Johannesburg - Walmart’s South African unit Massmart Holdings [JSE:MSM]
posted a 6.1% rise in full-year profit, falling well short
of expectations as weak selling prices and rising costs weighed.
The nation’s third-largest retailer by market value said
diluted headline earnings per share were 619 cents in the year to end-June,
well-below a 656 cents in Reuters poll of 13 analysts.
Stripping out costs related to Walmart’s $2.4bn takeover of
a 51% stake in Massmart, headline EPS increased 30.3 cents.
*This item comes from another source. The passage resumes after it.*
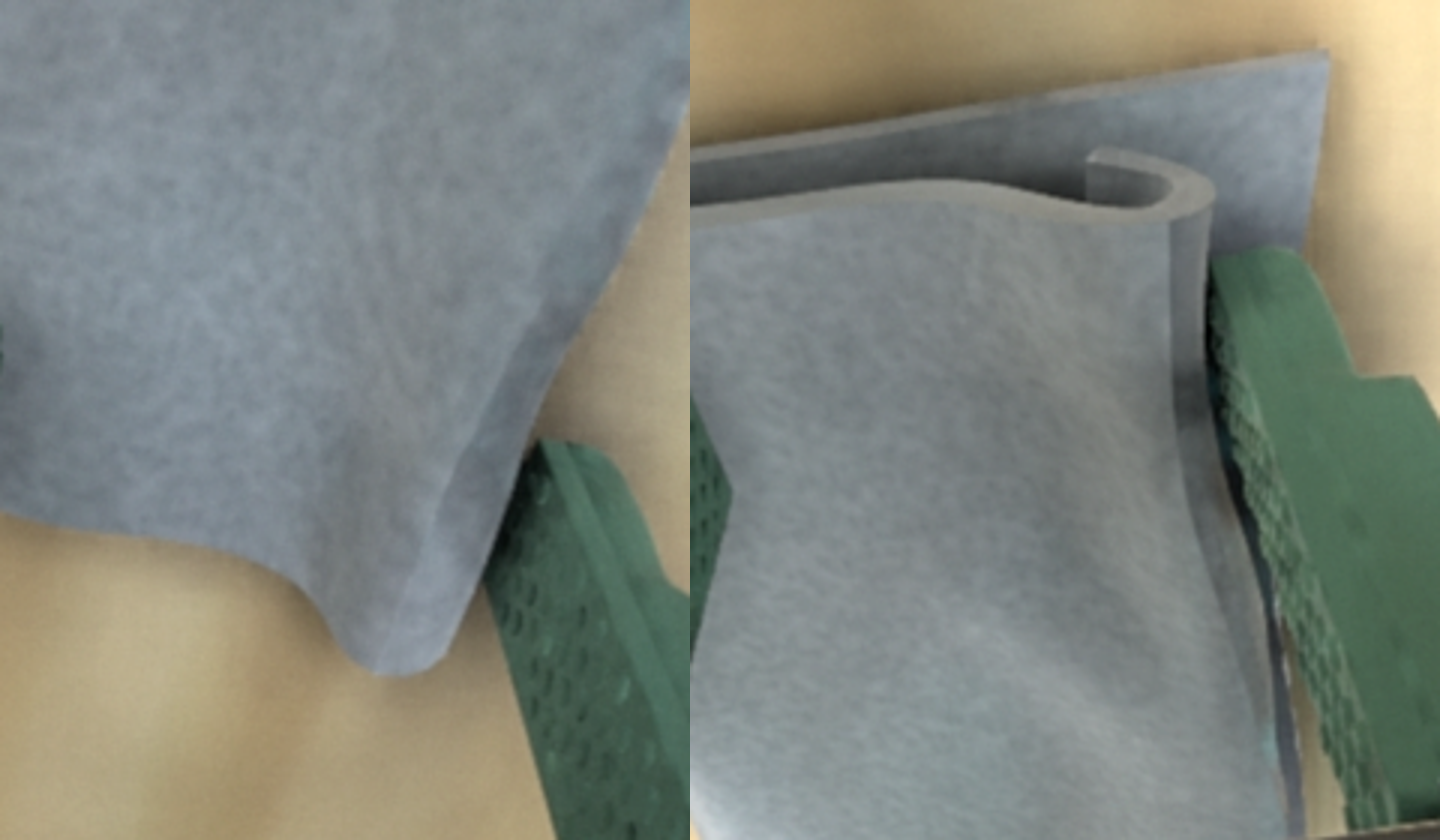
Consumer spending is improving in Africa’s biggest economy
due to decades-low interest rates and above-inflation wage hikes, but the
outlook is uncertain due to high debt levels and chronic unemployment.
South African retail sales jumped 8.3% year-on-year May,
official data showed, beating the 4.7% growth economists had expected.
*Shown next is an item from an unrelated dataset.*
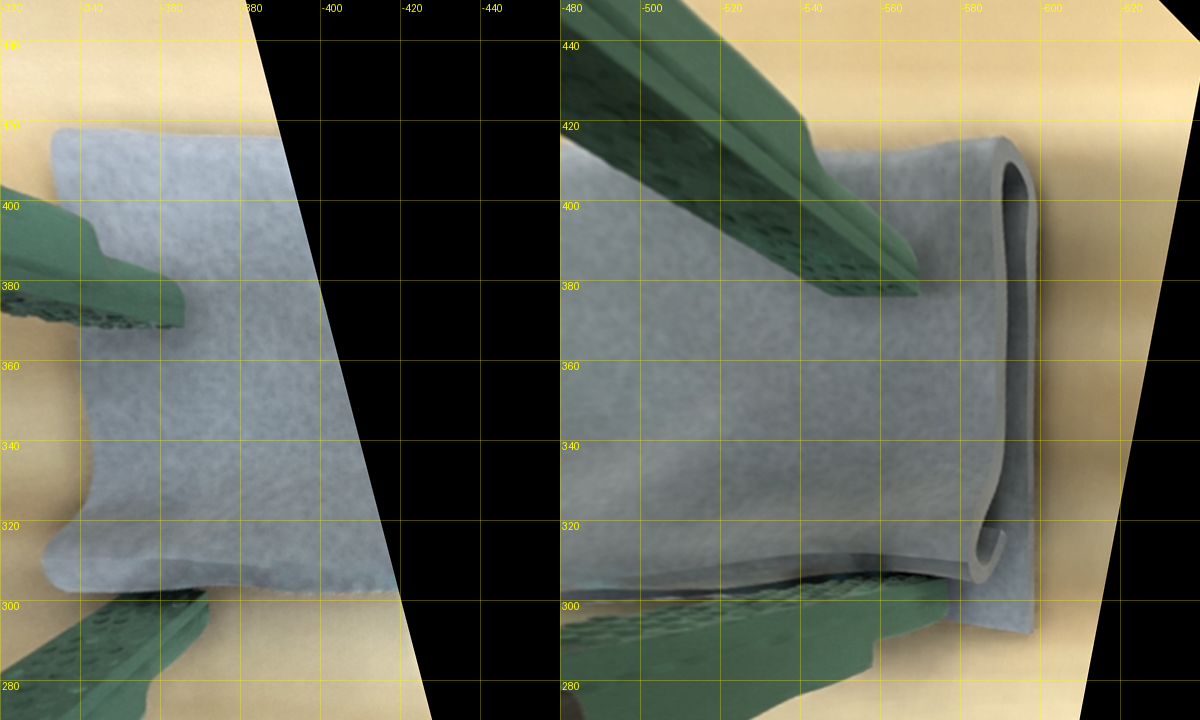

But Massmart has failed to fully capitalise on improving consumer spending as it spends a chunk of its cash expanding into food retail to take on established players such Shoprite Holdings [JSE:SHP] and Pick 'n Pay Stores [JSE:PIK] .
The company was also hit by weak selling prices, which
averaged 1.8%, and above-average increase in the prices of electricity.
Massmart said sales rose 15.6% to R53bn.
Rival Shoprite also missed forecasts with a 20% rise to 607
cents in full-year profit on Tuesday, as nagging unemployment and rising debt
levels put pressure on consumer spending.
Shares in Massmart are little changed so far this year, underperforming a 10% rise in the JSE Top 40 - (Tradeable) [JSE:J200] index.